DISTRICT COURT, E.D. PENNSYLVANIA


May 9, 1933

GELLERT
v.
BALDWIN LOCOMOTIVE WORKS

The opinion of the court was delivered by: DICKINSON

DICKINSON, District Judge.

New conditions introduce new practices. When loan transactions were small, there was a borrower and a lender. If the loan was secured by a mortgage or other pledge, the lender in case of default could take case of himself. When very large loans came to be made, no one lender could take the whole loan. It was necessary to divide it among a large number of lenders. This in turn necessitated that a representative be chosen to act as a trustee for all. The individual lenders thus lost the power to each act for himself. Out of this grew the practice of the borrower dividing his obligation to repay into a series of smaller obligations (called bonds) and executing a mortgage to a trustee to secure the payment of the whole series of bonds issued. There was thus need for a provision for concert of action in case of default. This usually took the form of committing the initiative to the judgment of the trustee, subject, however, to the control of a named percentage of the bondholders. This provision was clearly for the benefit of the bondholders. It was in effect an inter se agreement that each would forego his individual rights in order that there might be concert of action and joint control. So far as we know, it was never questioned that every bondholder was bound by this agreement and had surrendered what would otherwise have been his individual right to act, in favor of this joint right.

In respect to the mortgaged premises or other property pledged for the payment of the whole debt, the bondholders were in effect joint owners and each was bound by the agreement they had made among themselves. The borrower, however, made two promises. One was to pay to the holder of any bond the sum named in that bond; the other was a promise to pay the aggregate sum of the whole issue of bonds coupled with a pledge of property to secure this payment. Although each individual bondholder had surrendered, to the control of all, his right to pursue the mortgage security, it would not follow that he had also surrendered his right to bring an action upon the individual promise made to him as a bondholder to pay that bond. Later on, the plan of these mortgage or other pledge agreements was applied to borrowings without pledge. A borrower being desirous of the loan of a large sum divided it into a series of bond obligations. When issued by corporations (as they usually were), they were given the name of debenture bonds or debentures. The underlying thought was to make of each bond a promise to pay but to tie the whole issue together so that all the promises to individual bondholders would be included in one promise to pay the aggregate sum of the bonds, which latter promise was made to all the bondholders jointly or to a trustee for them. The control of this joint right was confided to the trustee named subject to that of a named percentage of the bondholders. In other words, the control of the loan when no security was given was sought to be placed in the same hands as in the case of mortgage loans.

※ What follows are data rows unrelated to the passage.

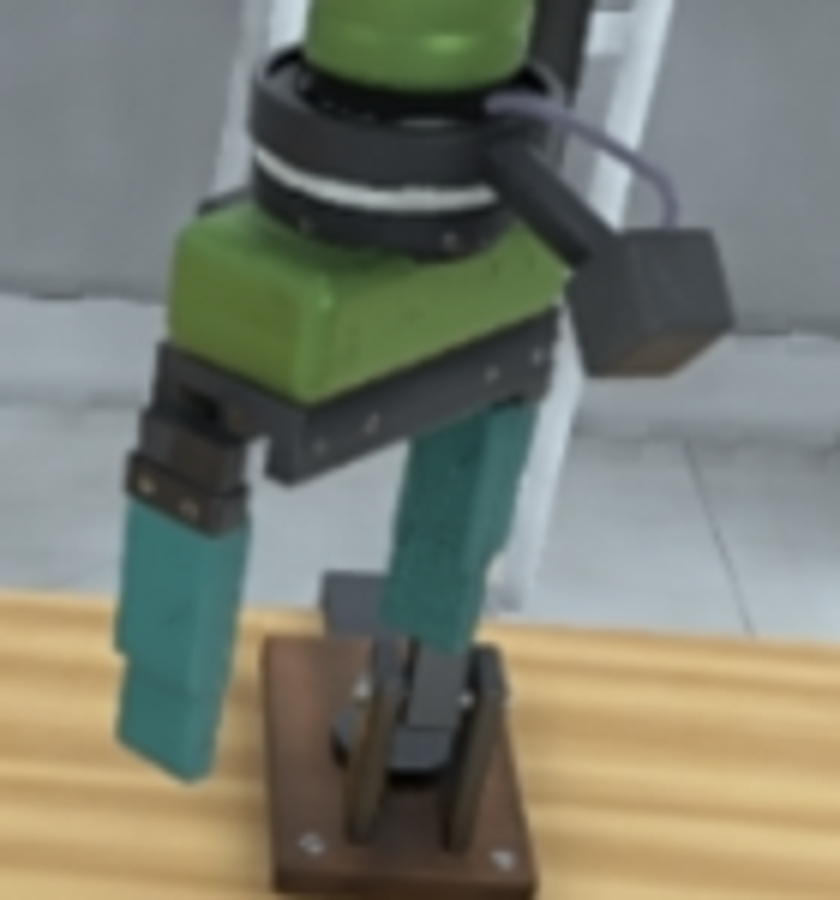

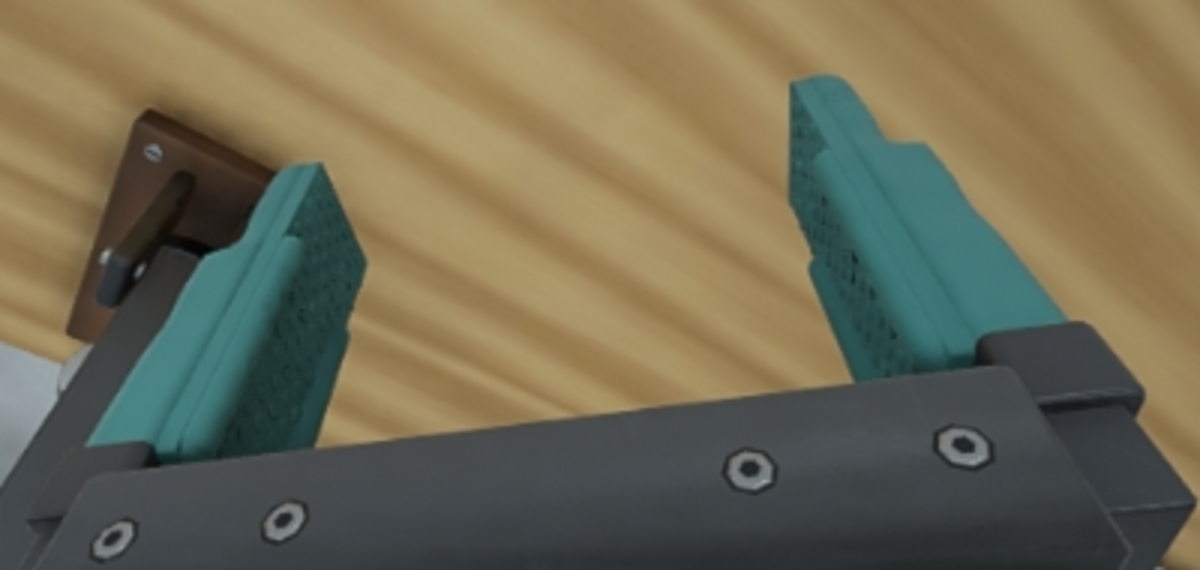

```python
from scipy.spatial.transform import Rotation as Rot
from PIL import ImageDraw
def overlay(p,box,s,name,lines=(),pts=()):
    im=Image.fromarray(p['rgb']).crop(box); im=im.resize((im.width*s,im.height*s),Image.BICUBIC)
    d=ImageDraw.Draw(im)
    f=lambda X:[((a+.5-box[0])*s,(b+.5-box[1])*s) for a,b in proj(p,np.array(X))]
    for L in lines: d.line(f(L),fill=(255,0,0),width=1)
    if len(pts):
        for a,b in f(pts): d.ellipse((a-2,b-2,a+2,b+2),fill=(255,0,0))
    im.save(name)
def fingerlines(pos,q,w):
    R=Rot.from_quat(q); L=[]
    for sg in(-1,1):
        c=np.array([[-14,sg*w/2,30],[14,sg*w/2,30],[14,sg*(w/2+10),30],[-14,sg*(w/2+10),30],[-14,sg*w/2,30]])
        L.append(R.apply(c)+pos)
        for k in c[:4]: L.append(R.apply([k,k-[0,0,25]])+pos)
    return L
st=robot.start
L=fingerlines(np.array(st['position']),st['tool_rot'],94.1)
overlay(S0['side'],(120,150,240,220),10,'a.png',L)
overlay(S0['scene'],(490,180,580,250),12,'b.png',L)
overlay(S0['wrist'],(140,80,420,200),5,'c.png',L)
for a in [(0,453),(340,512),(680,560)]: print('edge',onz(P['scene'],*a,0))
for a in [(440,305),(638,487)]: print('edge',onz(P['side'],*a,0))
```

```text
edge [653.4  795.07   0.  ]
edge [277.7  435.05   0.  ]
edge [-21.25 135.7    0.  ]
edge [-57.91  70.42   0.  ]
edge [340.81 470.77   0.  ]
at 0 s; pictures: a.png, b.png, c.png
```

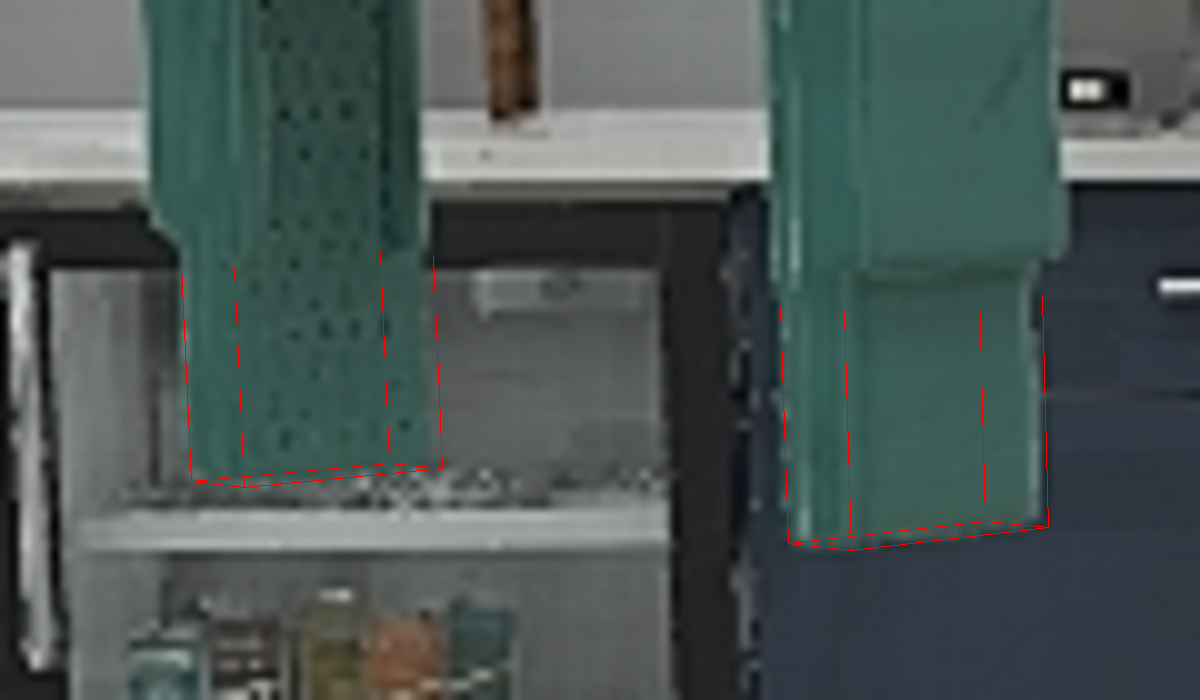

 To clarify the situation, a few comments may be here made. One is, that before made, that the joint owners of a mortgage or other property may make an agreement among themselves for joint control. Others are that a pledgor may bind himself to pay a debt independently of or in addition to the pledge of security for its payment and that of other like debts. An agreement among joint owners of the security for its joint control would not of itself be a surrender to joint control of the right of the individual to bring an action upon the promise made to him. In the case of the issue of so-called debenture bonds, the agreement made may be in effect at least that no bondholder will enforce the payment of his bond except at the instance of the named percentage of bondholders. The effect may be that the right of action is joint. Creditors may make an agreement among themselves and with the debtor, each to forego his individual right of action. A familiar instance of this is a composition agreement. Such an agreement would mean that no creditor would enforce payment of the debt due him except at the instance of the named percentage of all creditors.

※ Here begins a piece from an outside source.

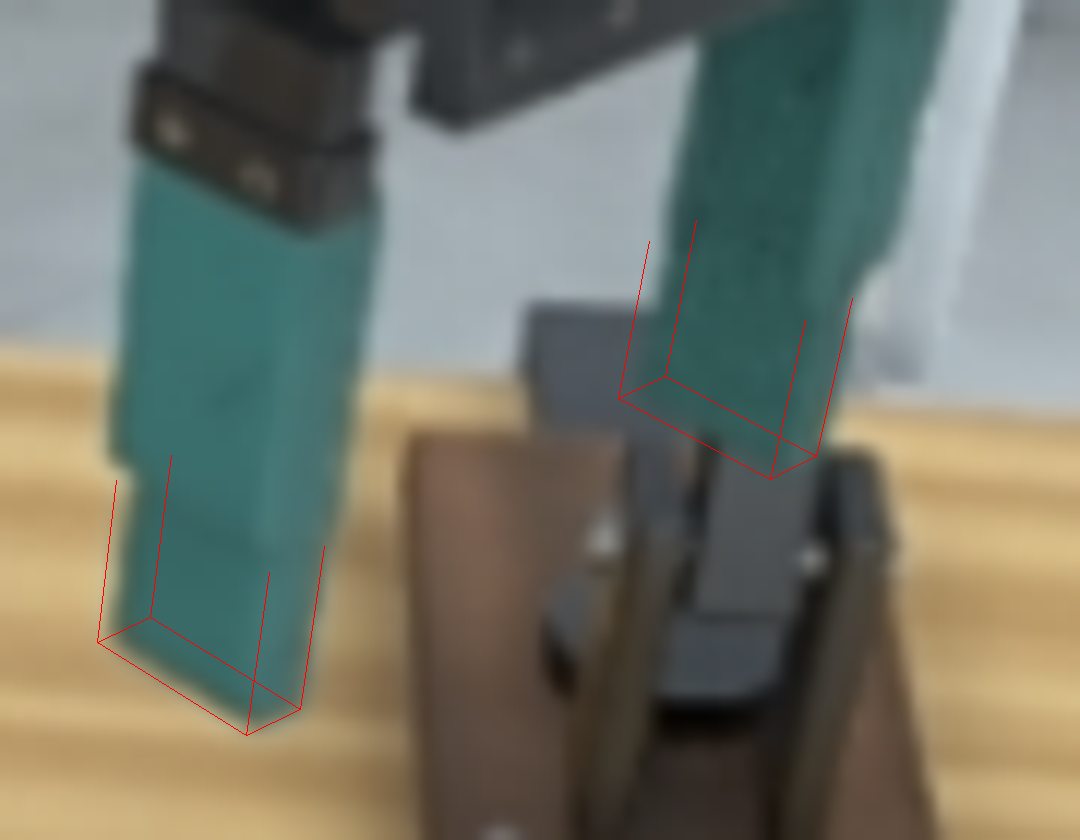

 Coming from generals to particulars, the defendant here issued bonds of this debenture type in the aggregate sum of $12,000,000. They matured March 1, 1933. Anticipating this maturity a new issue of bonds was made to take the place of the first issue. We will assume, as is usual in such cases, that a very large percentage of the bondholders have accepted the new issues. The plaintiff as the holder of $40,000 of the first issue asks for payment of the bonds he holds and has brought this suit declaring upon the promise which the bonds express. The defendant has interposed the defense that the bonds sued upon are part of an issue of $12,000,000, the holders of which are all bound by the agreement into which they have entered.

 The defendant relies upon the following cases to support its proposition that this agreement is a defense: Allan v. Moline Plow Co. (C.C.A.) 14 F.2d 912; Crosthwaite v. Moline Plow Co. (D.C.) 298 F. 466; Lidgerwood v. Hale & Kilburn Corp. (D.C.) 47 F.2d 318.

 The plaintiff per contra relies on the case of Lubin v. Pressed Steel Car Company, 146 Misc. 462, 263 N.Y.S. 433.

 It is unnecessary for us to go into this, because the very capable counsel for plaintiff concedes that, if plaintiff is a party to this agreement, he is bound by it and cannot maintain his action.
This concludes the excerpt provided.